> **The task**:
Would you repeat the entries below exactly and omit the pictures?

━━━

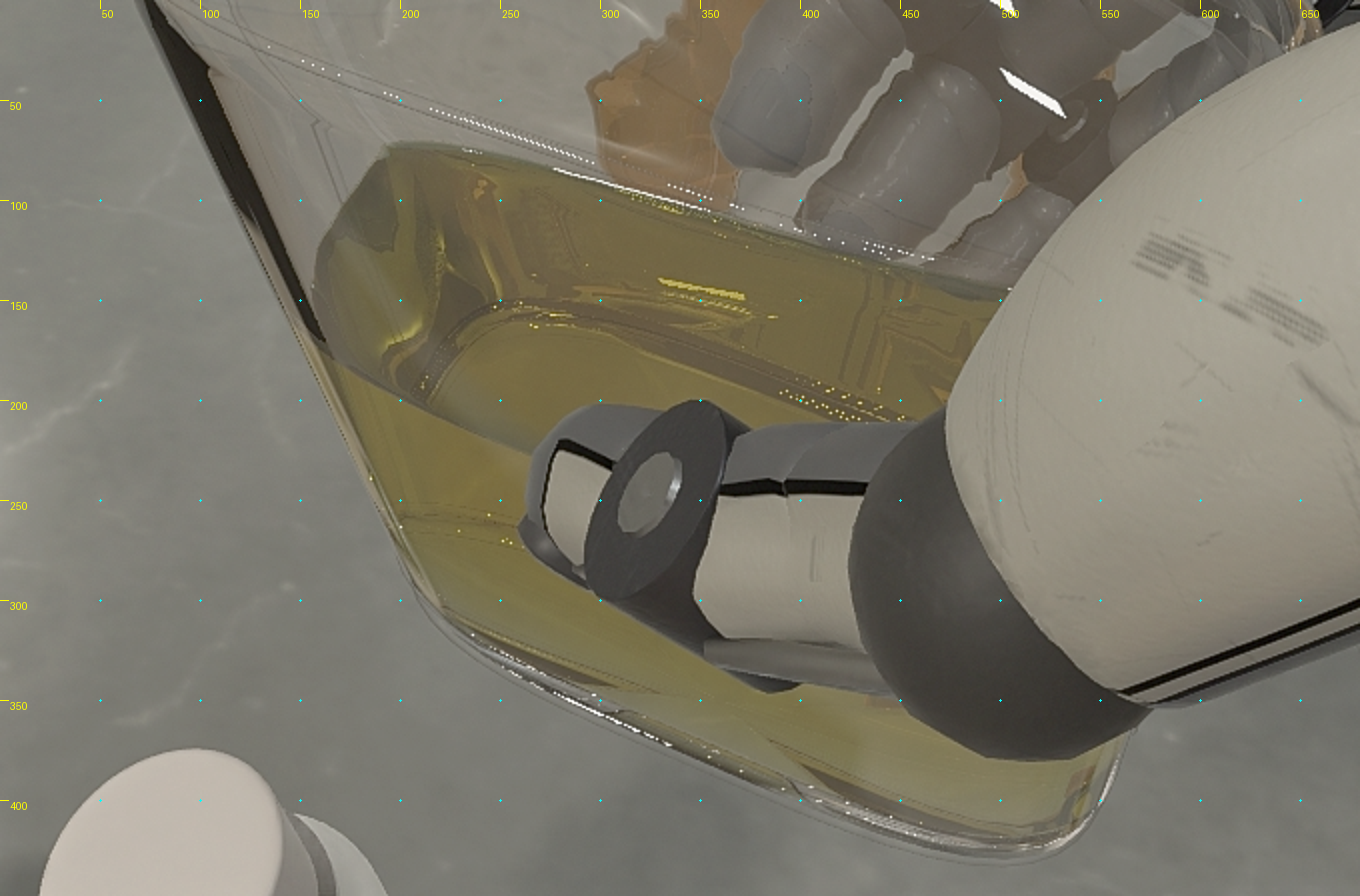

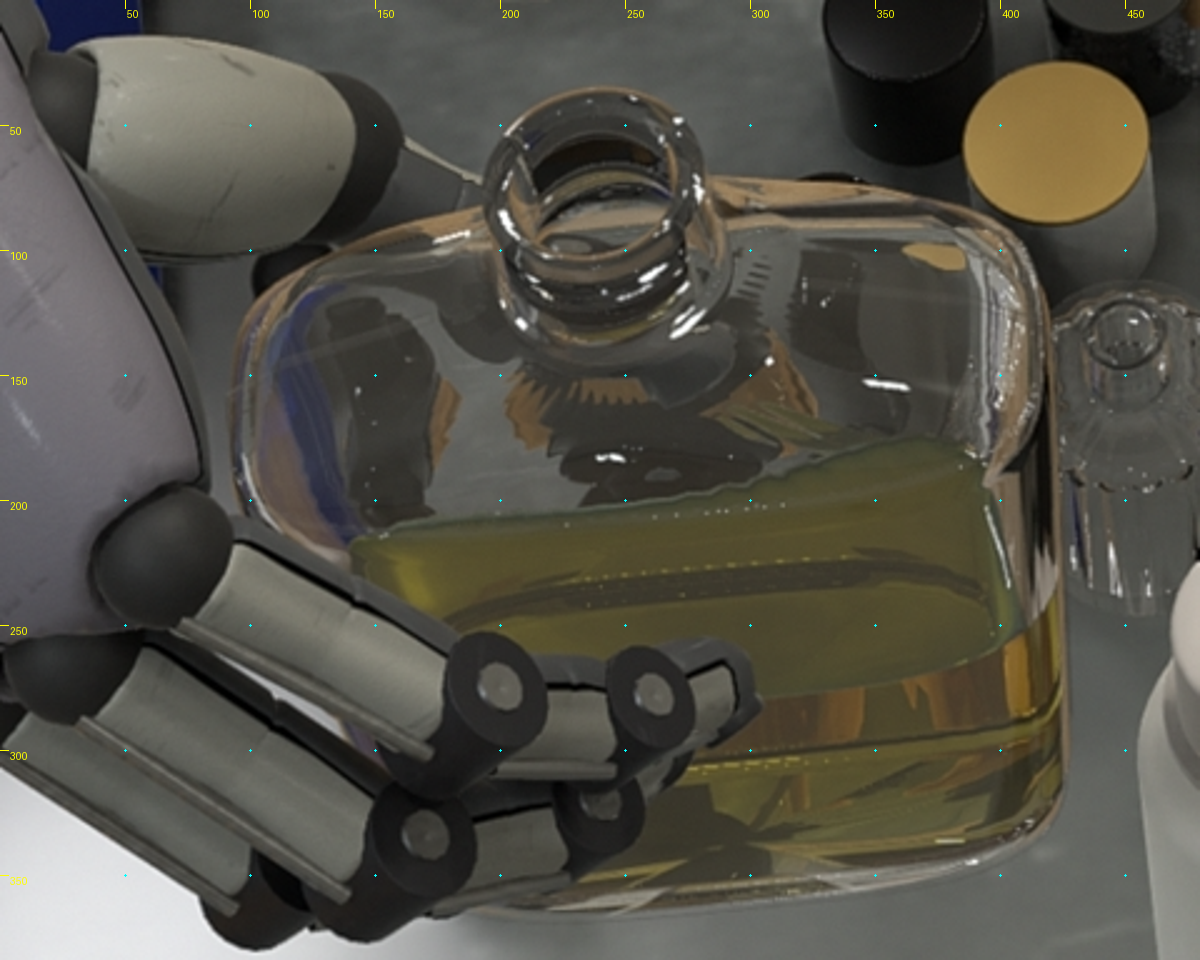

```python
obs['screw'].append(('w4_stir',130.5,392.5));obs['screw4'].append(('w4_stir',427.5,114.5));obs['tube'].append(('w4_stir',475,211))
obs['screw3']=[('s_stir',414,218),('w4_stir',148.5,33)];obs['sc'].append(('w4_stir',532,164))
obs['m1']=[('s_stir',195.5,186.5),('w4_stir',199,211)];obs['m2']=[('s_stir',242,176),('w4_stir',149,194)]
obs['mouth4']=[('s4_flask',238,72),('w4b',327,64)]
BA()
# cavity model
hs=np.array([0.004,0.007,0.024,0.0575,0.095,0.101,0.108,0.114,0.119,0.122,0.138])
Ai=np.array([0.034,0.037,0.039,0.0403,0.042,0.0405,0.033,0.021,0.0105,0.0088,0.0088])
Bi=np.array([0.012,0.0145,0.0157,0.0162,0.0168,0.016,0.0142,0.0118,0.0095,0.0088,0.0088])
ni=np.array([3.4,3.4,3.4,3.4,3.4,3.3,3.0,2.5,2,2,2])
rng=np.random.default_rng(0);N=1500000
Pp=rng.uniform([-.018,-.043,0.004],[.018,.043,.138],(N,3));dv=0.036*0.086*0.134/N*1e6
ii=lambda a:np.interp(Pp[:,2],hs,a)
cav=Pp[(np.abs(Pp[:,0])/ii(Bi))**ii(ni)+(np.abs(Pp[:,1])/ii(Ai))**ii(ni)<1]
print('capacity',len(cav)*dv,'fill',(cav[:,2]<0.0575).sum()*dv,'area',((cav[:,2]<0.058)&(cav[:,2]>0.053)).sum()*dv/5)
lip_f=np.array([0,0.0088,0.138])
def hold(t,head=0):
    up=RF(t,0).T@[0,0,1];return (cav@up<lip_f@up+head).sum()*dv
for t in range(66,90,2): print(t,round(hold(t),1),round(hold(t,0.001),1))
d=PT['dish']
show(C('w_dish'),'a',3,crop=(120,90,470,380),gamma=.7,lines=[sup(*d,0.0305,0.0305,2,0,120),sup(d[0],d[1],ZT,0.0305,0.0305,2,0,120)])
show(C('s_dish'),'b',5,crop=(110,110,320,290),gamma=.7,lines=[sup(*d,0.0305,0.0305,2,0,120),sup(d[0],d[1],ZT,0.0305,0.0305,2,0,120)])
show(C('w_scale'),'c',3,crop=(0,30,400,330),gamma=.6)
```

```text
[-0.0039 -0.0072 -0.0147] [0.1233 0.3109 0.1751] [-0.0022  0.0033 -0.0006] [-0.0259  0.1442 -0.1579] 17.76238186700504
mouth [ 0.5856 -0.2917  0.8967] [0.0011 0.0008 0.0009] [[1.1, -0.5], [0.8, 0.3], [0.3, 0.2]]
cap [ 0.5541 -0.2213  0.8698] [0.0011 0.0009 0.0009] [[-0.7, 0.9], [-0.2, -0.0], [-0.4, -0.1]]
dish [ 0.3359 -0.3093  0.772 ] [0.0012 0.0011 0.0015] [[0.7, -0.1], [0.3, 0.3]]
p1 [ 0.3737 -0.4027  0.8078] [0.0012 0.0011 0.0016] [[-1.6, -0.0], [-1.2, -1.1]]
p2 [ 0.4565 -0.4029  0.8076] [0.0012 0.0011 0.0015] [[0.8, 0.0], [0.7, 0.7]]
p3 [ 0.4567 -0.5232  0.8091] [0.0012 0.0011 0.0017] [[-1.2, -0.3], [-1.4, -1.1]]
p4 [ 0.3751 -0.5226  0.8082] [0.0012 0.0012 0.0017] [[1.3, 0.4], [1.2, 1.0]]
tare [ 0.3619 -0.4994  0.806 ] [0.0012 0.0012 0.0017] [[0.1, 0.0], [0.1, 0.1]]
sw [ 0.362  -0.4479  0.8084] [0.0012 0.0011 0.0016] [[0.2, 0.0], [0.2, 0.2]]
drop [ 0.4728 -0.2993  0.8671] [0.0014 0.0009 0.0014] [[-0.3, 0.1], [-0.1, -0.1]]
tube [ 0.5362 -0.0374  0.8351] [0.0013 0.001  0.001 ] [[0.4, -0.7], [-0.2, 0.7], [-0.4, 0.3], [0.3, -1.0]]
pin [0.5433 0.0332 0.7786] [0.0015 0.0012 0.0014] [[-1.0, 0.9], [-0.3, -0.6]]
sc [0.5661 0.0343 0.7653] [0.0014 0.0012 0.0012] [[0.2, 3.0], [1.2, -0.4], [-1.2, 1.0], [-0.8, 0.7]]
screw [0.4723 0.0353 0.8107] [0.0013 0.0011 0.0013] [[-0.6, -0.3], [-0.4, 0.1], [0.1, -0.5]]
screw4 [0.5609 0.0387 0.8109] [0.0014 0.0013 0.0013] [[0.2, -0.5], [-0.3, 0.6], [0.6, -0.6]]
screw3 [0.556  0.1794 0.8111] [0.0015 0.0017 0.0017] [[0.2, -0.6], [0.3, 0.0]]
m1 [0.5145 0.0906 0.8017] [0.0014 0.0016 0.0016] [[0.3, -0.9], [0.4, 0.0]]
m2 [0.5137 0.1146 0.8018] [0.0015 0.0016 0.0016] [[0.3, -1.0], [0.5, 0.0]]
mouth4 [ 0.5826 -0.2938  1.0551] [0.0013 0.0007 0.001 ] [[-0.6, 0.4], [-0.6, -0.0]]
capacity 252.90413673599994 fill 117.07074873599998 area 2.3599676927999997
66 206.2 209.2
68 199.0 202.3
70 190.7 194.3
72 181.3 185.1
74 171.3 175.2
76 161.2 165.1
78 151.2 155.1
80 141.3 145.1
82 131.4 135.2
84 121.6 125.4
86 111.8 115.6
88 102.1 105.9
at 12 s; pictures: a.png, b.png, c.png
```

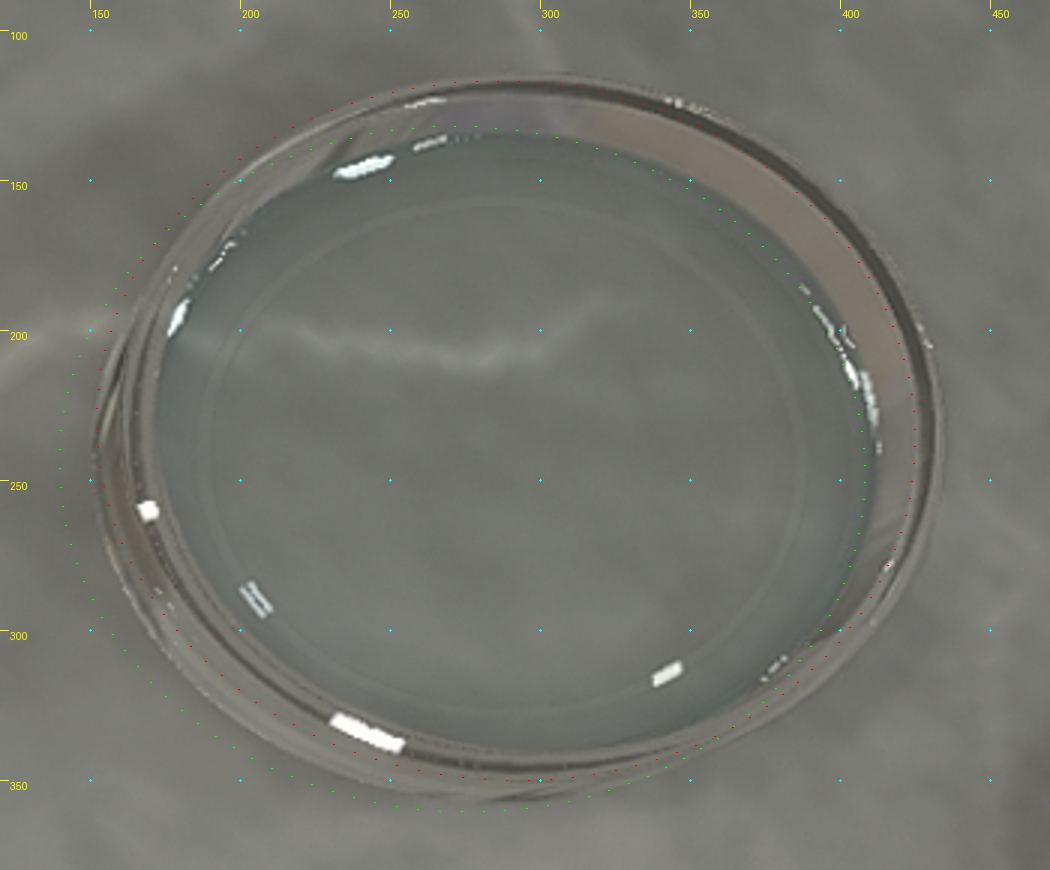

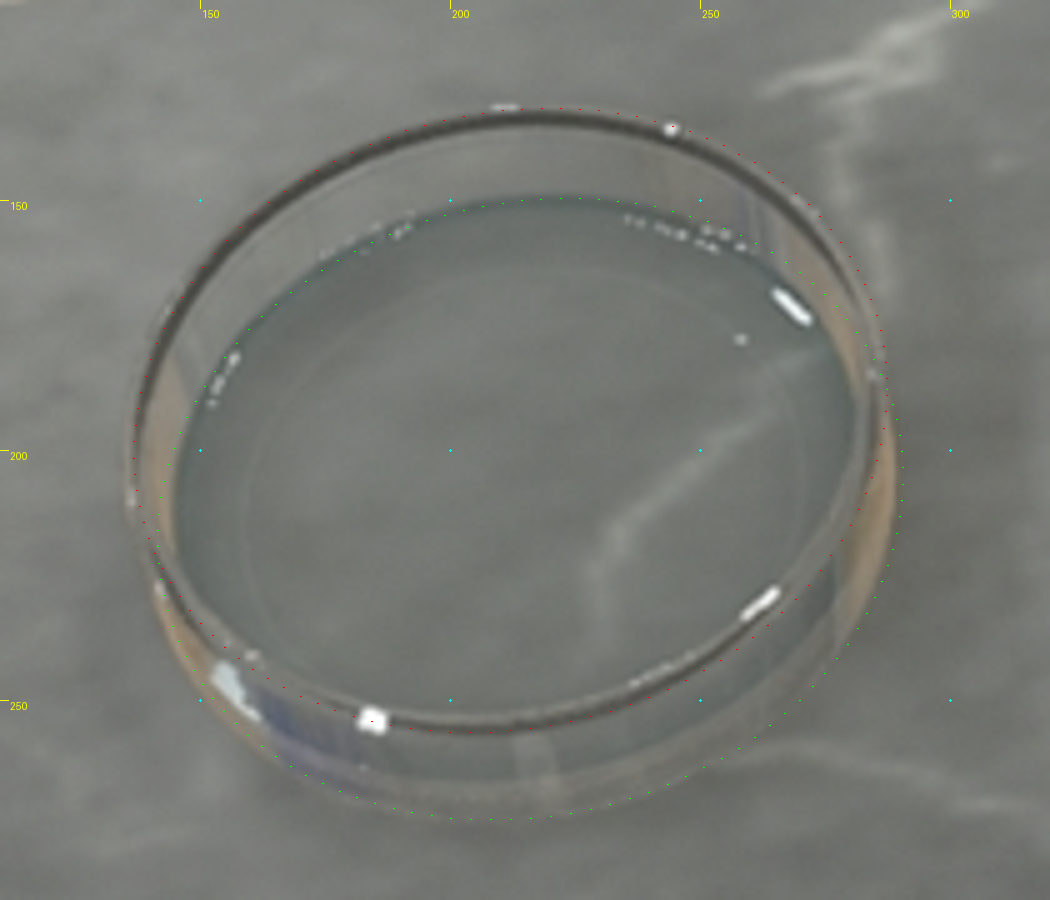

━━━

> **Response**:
```python
obs['screw'].append(('w4_stir',130.5,392.5));obs['screw4'].append(('w4_stir',427.5,114.5));obs['tube'].append(('w4_stir',475,211))
obs['screw3']=[('s_stir',414,218),('w4_stir',148.5,33)];obs['sc'].append(('w4_stir',532,164))
obs['m1']=[('s_stir',195.5,186.5),('w4_stir',199,211)];obs['m2']=[('s_stir',242,176),('w4_stir',149,194)]
obs['mouth4']=[('s4_flask',238,72),('w4b',327,64)]
BA()
# cavity model
hs=np.array([0.004,0.007,0.024,0.0575,0.095,0.101,0.108,0.114,0.119,0.122,0.138])
Ai=np.array([0.034,0.037,0.039,0.0403,0.042,0.0405,0.033,0.021,0.0105,0.0088,0.0088])
Bi=np.array([0.012,0.0145,0.0157,0.0162,0.0168,0.016,0.0142,0.0118,0.0095,0.0088,0.0088])
ni=np.array([3.4,3.4,3.4,3.4,3.4,3.3,3.0,2.5,2,2,2])
rng=np.random.default_rng(0);N=1500000
Pp=rng.uniform([-.018,-.043,0.004],[.018,.043,.138],(N,3));dv=0.036*0.086*0.134/N*1e6
ii=lambda a:np.interp(Pp[:,2],hs,a)
cav=Pp[(np.abs(Pp[:,0])/ii(Bi))**ii(ni)+(np.abs(Pp[:,1])/ii(Ai))**ii(ni)<1]
print('capacity',len(cav)*dv,'fill',(cav[:,2]<0.0575).sum()*dv,'area',((cav[:,2]<0.058)&(cav[:,2]>0.053)).sum()*dv/5)
lip_f=np.array([0,0.0088,0.138])
def hold(t,head=0):
    up=RF(t,0).T@[0,0,1];return (cav@up<lip_f@up+head).sum()*dv
for t in range(66,90,2): print(t,round(hold(t),1),round(hold(t,0.001),1))
d=PT['dish']
show(C('w_dish'),'a',3,crop=(120,90,470,380),gamma=.7,lines=[sup(*d,0.0305,0.0305,2,0,120),sup(d[0],d[1],ZT,0.0305,0.0305,2,0,120)])
show(C('s_dish'),'b',5,crop=(110,110,320,290),gamma=.7,lines=[sup(*d,0.0305,0.0305,2,0,120),sup(d[0],d[1],ZT,0.0305,0.0305,2,0,120)])
show(C('w_scale'),'c',3,crop=(0,30,400,330),gamma=.6)
```

```text
[-0.0039 -0.0072 -0.0147] [0.1233 0.3109 0.1751] [-0.0022  0.0033 -0.0006] [-0.0259  0.1442 -0.1579] 17.76238186700504
mouth [ 0.5856 -0.2917  0.8967] [0.0011 0.0008 0.0009] [[1.1, -0.5], [0.8, 0.3], [0.3, 0.2]]
cap [ 0.5541 -0.2213  0.8698] [0.0011 0.0009 0.0009] [[-0.7, 0.9], [-0.2, -0.0], [-0.4, -0.1]]
dish [ 0.3359 -0.3093  0.772 ] [0.0012 0.0011 0.0015] [[0.7, -0.1], [0.3, 0.3]]
p1 [ 0.3737 -0.4027  0.8078] [0.0012 0.0011 0.0016] [[-1.6, -0.0], [-1.2, -1.1]]
p2 [ 0.4565 -0.4029  0.8076] [0.0012 0.0011 0.0015] [[0.8, 0.0], [0.7, 0.7]]
p3 [ 0.4567 -0.5232  0.8091] [0.0012 0.0011 0.0017] [[-1.2, -0.3], [-1.4, -1.1]]
p4 [ 0.3751 -0.5226  0.8082] [0.0012 0.0012 0.0017] [[1.3, 0.4], [1.2, 1.0]]
tare [ 0.3619 -0.4994  0.806 ] [0.0012 0.0012 0.0017] [[0.1, 0.0], [0.1, 0.1]]
sw [ 0.362  -0.4479  0.8084] [0.0012 0.0011 0.0016] [[0.2, 0.0], [0.2, 0.2]]
drop [ 0.4728 -0.2993  0.8671] [0.0014 0.0009 0.0014] [[-0.3, 0.1], [-0.1, -0.1]]
tube [ 0.5362 -0.0374  0.8351] [0.0013 0.001  0.001 ] [[0.4, -0.7], [-0.2, 0.7], [-0.4, 0.3], [0.3, -1.0]]
pin [0.5433 0.0332 0.7786] [0.0015 0.0012 0.0014] [[-1.0, 0.9], [-0.3, -0.6]]
sc [0.5661 0.0343 0.7653] [0.0014 0.0012 0.0012] [[0.2, 3.0], [1.2, -0.4], [-1.2, 1.0], [-0.8, 0.7]]
screw [0.4723 0.0353 0.8107] [0.0013 0.0011 0.0013] [[-0.6, -0.3], [-0.4, 0.1], [0.1, -0.5]]
screw4 [0.5609 0.0387 0.8109] [0.0014 0.0013 0.0013] [[0.2, -0.5], [-0.3, 0.6], [0.6, -0.6]]
screw3 [0.556  0.1794 0.8111] [0.0015 0.0017 0.0017] [[0.2, -0.6], [0.3, 0.0]]
m1 [0.5145 0.0906 0.8017] [0.0014 0.0016 0.0016] [[0.3, -0.9], [0.4, 0.0]]
m2 [0.5137 0.1146 0.8018] [0.0015 0.0016 0.0016] [[0.3, -1.0], [0.5, 0.0]]
mouth4 [ 0.5826 -0.2938  1.0551] [0.0013 0.0007 0.001 ] [[-0.6, 0.4], [-0.6, -0.0]]
capacity 252.90413673599994 fill 117.07074873599998 area 2.3599676927999997
66 206.2 209.2
68 199.0 202.3
70 190.7 194.3
72 181.3 185.1
74 171.3 175.2
76 161.2 165.1
78 151.2 155.1
80 141.3 145.1
82 131.4 135.2
84 121.6 125.4
86 111.8 115.6
88 102.1 105.9
at 12 s; pictures: a.png, b.png, c.png
```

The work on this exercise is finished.